So I decided to participate in the Indie Ink Writing Challenge. The idea is that each week you challenge someone with a writing prompt, and in turn you are challenged by a different person.
The challenge for my first week comes from runaway sentence, who challenged me to:
Write a first-person narrative that begins and end with you lying in your small child’s bed.
As I lay down the first thing I notice is how the smell of a child lingers long after they’ve gone. It is a sweet smell, a clean smell. My son’s bed is covered with images of Spongebob Squarepants. It’s his favorite show. Or at least, it was. My son is dead now.
His name is Daniel. Was Daniel. Will always be Daniel.
Daniel, he was our miracle baby. My wife and I, we struggled for a long time to conceive. The doctor told us that it would be impossible for us to have a child. Something about a low sperm count. And yet, ten months later, Daniel was in our lives.
I am lying on my back right now, on the ceiling I can see the adhesive glow in the dark stars that I put up. One night, Daniel and I were looking up into the sky, and he asked me what the stars were. I told him they were just like our Sun, only very very far away and that was why they looked so small. And in the typical fashion for a small child, that answer wasn’t enough. It just raised another question in his very young mind. Then another, then another. I answered to the best of my abilities, but what I remember the most was the way Daniel’s eyes lit up. He stood looking at the sky for a long time, then looked over to me and said, “stars are cool.”

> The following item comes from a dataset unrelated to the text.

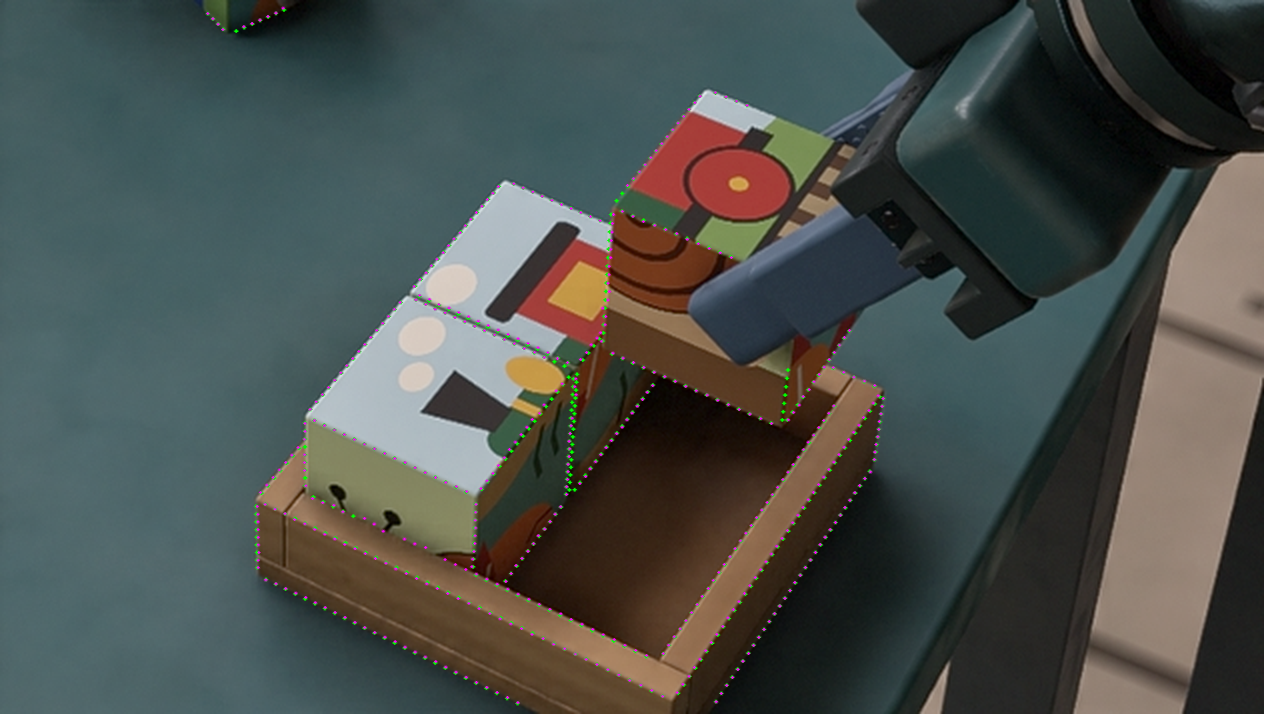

I liked that; Daniels curiosity. I put those stars on his ceiling as a reminder for him to never ever lose that sense of curiosity; that sense of wonder and awe to the world around him.
It was a car, and a young man distracted on his cell phone. Daniel was five. I don’t have it in me to be mad at the young man. No one ever means to do what he did. Daniels death, and the guilt that goes with it is something that he will have to live with for the rest of his life. And for that, I pity him.

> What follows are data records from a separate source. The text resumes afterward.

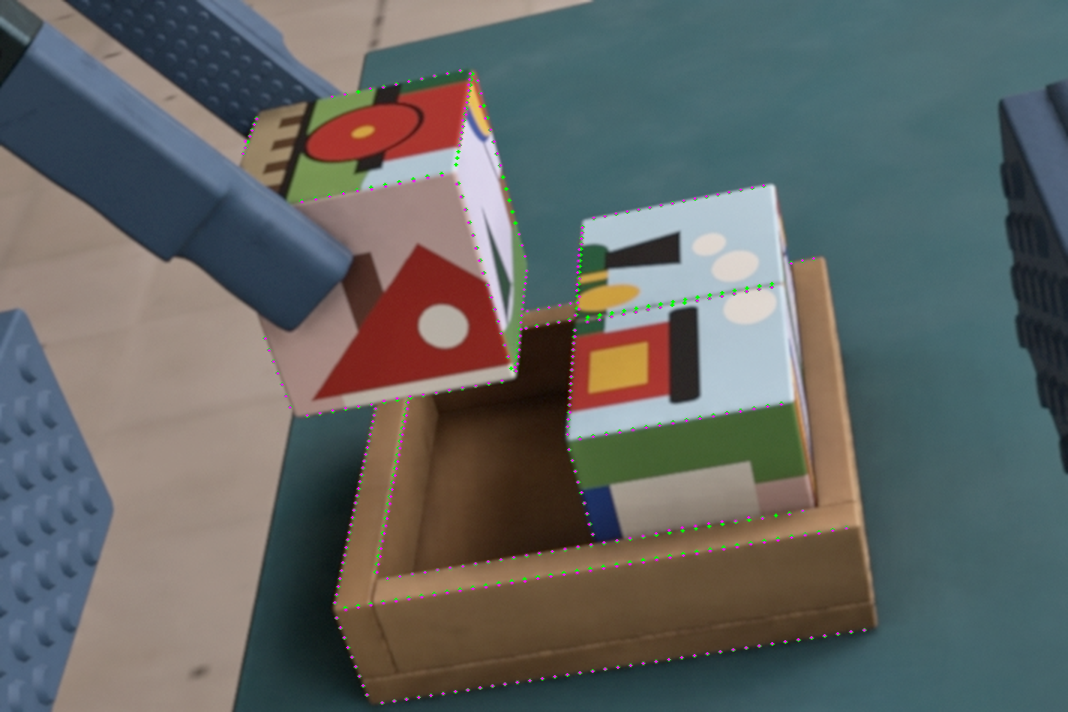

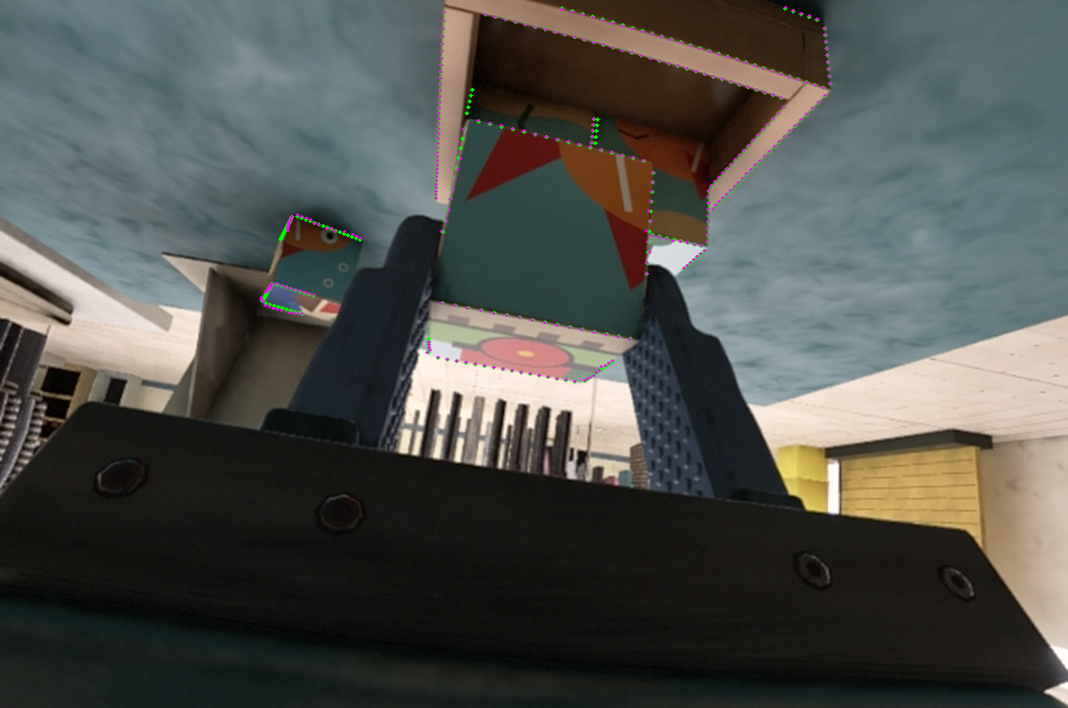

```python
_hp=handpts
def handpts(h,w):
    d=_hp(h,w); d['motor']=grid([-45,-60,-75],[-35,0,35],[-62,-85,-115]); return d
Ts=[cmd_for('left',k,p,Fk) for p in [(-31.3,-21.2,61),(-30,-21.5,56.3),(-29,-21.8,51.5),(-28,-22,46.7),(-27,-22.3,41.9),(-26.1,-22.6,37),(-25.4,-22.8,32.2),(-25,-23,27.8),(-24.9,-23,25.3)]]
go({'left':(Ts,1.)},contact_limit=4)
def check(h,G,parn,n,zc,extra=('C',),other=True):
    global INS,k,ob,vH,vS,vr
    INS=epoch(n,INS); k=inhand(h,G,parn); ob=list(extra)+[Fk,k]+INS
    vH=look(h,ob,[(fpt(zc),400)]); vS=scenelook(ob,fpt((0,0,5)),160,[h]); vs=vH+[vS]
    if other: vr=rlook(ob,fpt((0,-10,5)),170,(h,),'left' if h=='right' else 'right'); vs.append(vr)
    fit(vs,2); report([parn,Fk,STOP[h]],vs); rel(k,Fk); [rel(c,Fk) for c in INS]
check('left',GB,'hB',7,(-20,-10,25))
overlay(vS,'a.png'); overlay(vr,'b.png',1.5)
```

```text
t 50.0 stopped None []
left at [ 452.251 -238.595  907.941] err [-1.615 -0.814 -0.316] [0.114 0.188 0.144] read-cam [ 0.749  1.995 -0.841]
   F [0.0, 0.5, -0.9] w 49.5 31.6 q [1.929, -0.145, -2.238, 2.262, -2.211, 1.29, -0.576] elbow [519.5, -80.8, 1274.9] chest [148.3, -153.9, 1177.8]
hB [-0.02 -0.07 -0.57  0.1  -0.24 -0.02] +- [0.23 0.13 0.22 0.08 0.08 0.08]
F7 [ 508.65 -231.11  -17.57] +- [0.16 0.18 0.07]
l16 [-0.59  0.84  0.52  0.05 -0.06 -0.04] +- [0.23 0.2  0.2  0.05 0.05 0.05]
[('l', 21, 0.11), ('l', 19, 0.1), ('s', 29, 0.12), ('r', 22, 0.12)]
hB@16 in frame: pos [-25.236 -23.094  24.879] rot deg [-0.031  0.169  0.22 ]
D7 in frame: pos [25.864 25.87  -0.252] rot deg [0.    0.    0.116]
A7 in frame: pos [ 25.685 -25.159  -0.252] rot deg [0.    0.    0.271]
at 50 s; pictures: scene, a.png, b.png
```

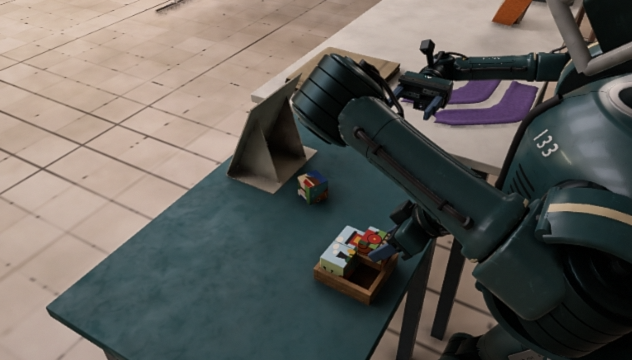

I rise from the bed and move across the room to the dresser. On top are various actions figures and trinkets; such as Daniel’s first pair of shoes, bronzed over into a monument to the past. They are covered in dust now, everything is. We haven’t touched his room since his passing. I’m told it helps the healing process, to leave your child’s room exactly as it was at the time they died. I’m careful not to disturb anything.

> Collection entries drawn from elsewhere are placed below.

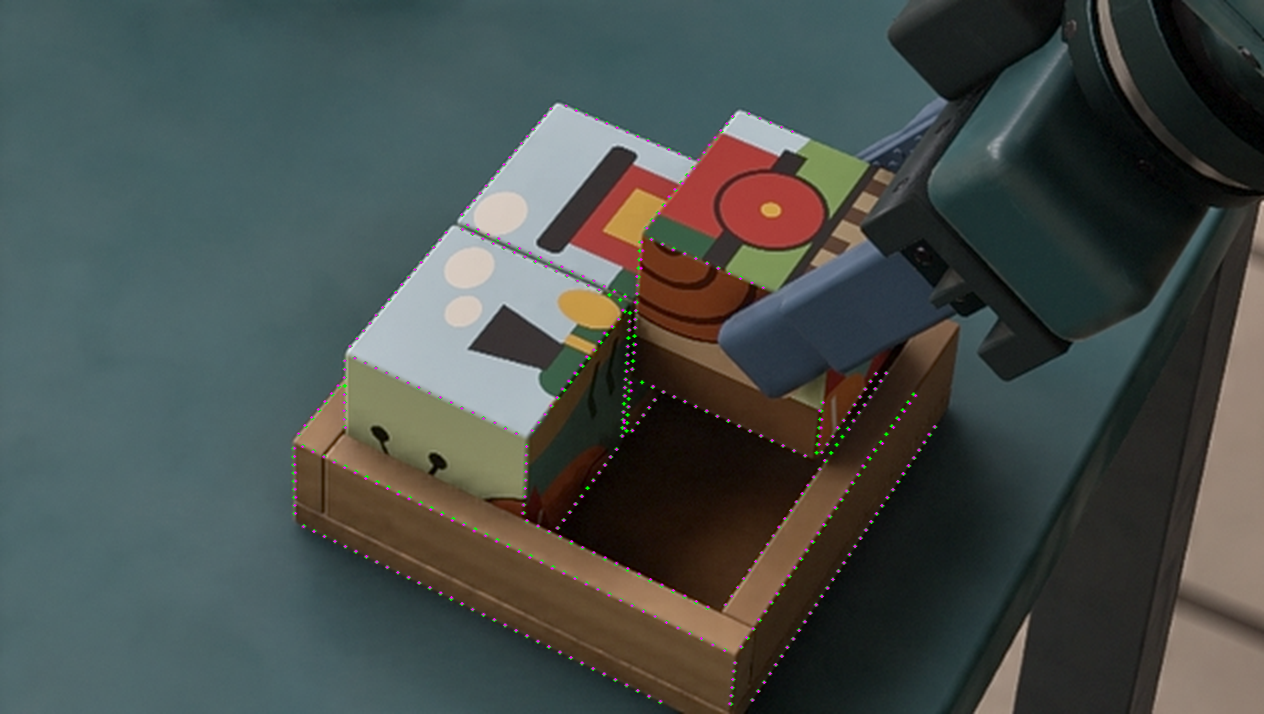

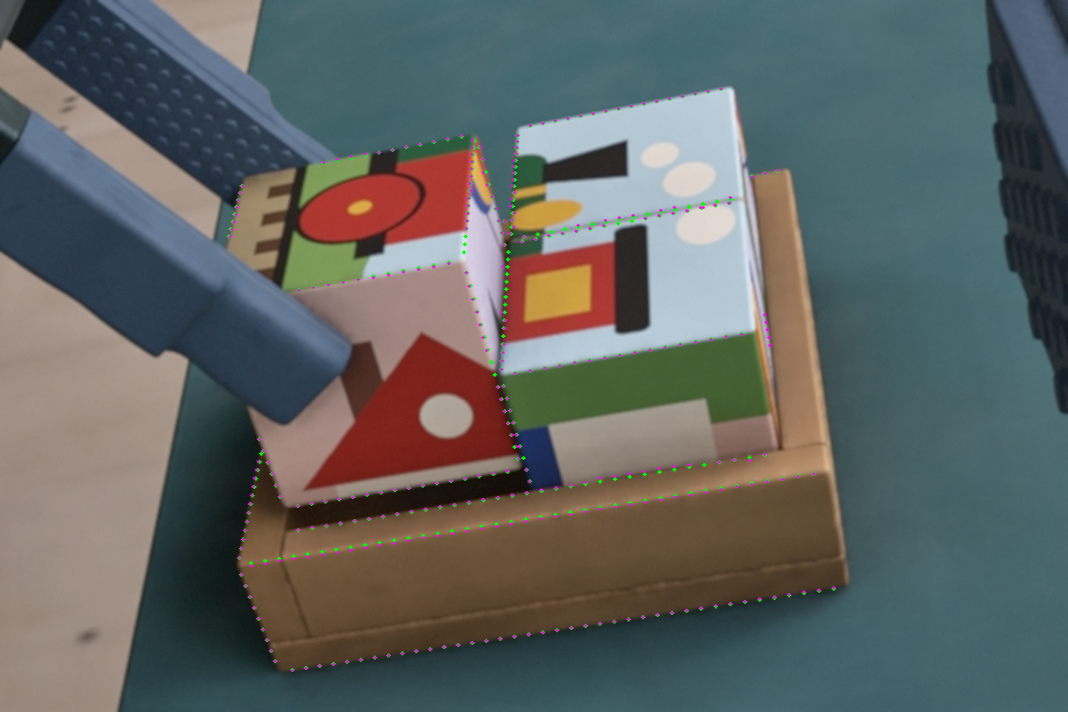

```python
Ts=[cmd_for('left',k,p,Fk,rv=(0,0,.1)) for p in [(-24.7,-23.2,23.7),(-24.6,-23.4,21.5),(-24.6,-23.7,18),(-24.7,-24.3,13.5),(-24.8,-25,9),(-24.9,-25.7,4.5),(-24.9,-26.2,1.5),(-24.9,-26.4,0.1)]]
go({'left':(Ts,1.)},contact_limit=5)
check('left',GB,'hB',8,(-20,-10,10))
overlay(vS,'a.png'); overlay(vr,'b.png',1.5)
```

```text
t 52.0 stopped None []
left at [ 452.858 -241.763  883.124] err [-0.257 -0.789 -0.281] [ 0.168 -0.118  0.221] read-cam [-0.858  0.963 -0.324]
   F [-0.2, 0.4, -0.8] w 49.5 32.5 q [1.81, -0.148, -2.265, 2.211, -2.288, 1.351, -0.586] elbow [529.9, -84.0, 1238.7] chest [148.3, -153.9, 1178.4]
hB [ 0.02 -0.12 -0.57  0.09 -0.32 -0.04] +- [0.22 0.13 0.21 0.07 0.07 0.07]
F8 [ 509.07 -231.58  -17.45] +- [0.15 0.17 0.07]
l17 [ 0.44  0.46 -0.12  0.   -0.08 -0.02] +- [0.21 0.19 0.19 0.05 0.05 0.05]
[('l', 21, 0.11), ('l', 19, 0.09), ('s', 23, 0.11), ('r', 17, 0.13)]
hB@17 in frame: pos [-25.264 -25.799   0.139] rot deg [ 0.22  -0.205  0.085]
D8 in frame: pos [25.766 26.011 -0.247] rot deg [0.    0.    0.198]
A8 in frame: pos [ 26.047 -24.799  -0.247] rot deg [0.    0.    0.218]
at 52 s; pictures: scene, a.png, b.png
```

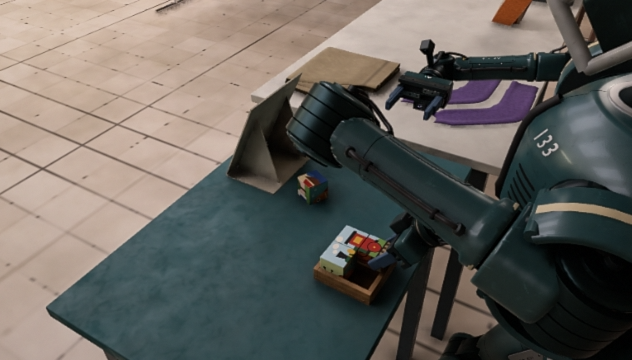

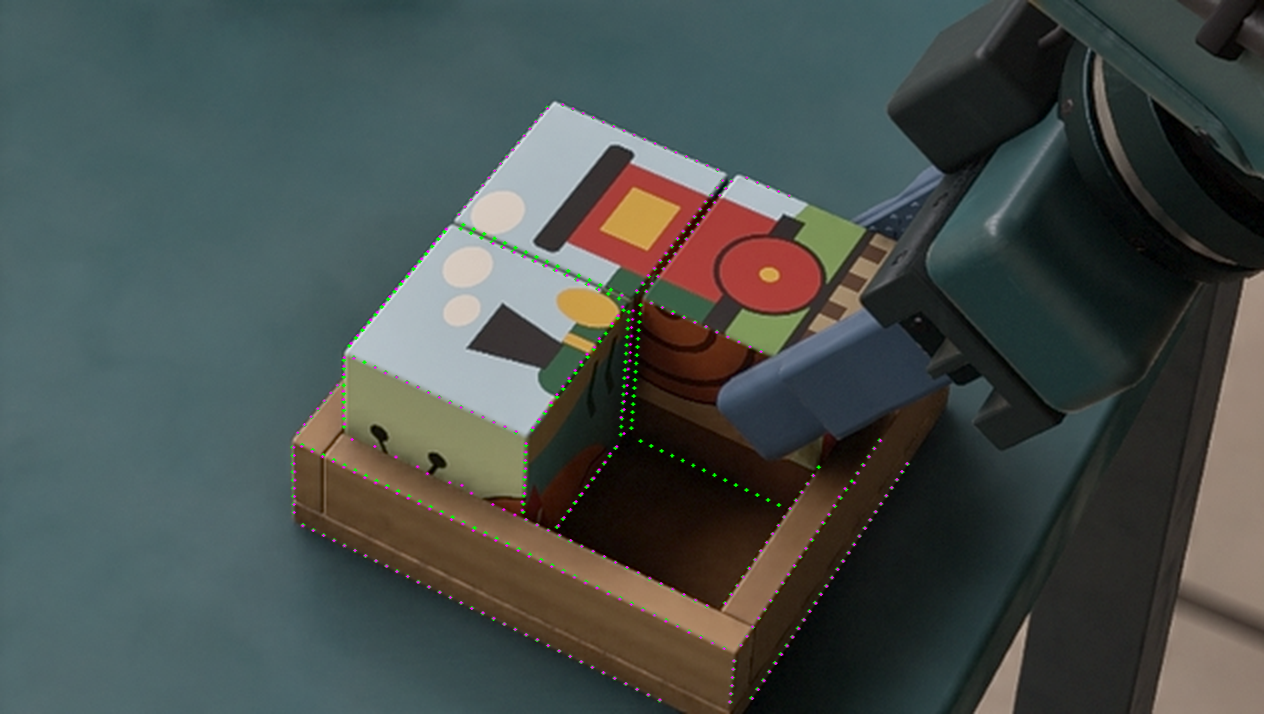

Today is the day of the funeral and a chill runs up my spine just thinking about it. Since the day of the car accident my life has felt hazy, as if I was in someplace other than reality, like I was in a dream. The closer to the funeral the more the haze begins to lift. Like I’m waking up. No parent should have to bury their child.
I can hear my wife calling my name, saying that she’s ready. But I’m not. I’m not ready for the haze to lift, for this dream to become reality. And so, I walk back to the bed and lay down. I smell his pillow, look up to the stars, close my eyes and see Daniel looking at the sky, waiting for me, if only for a few minutes longer.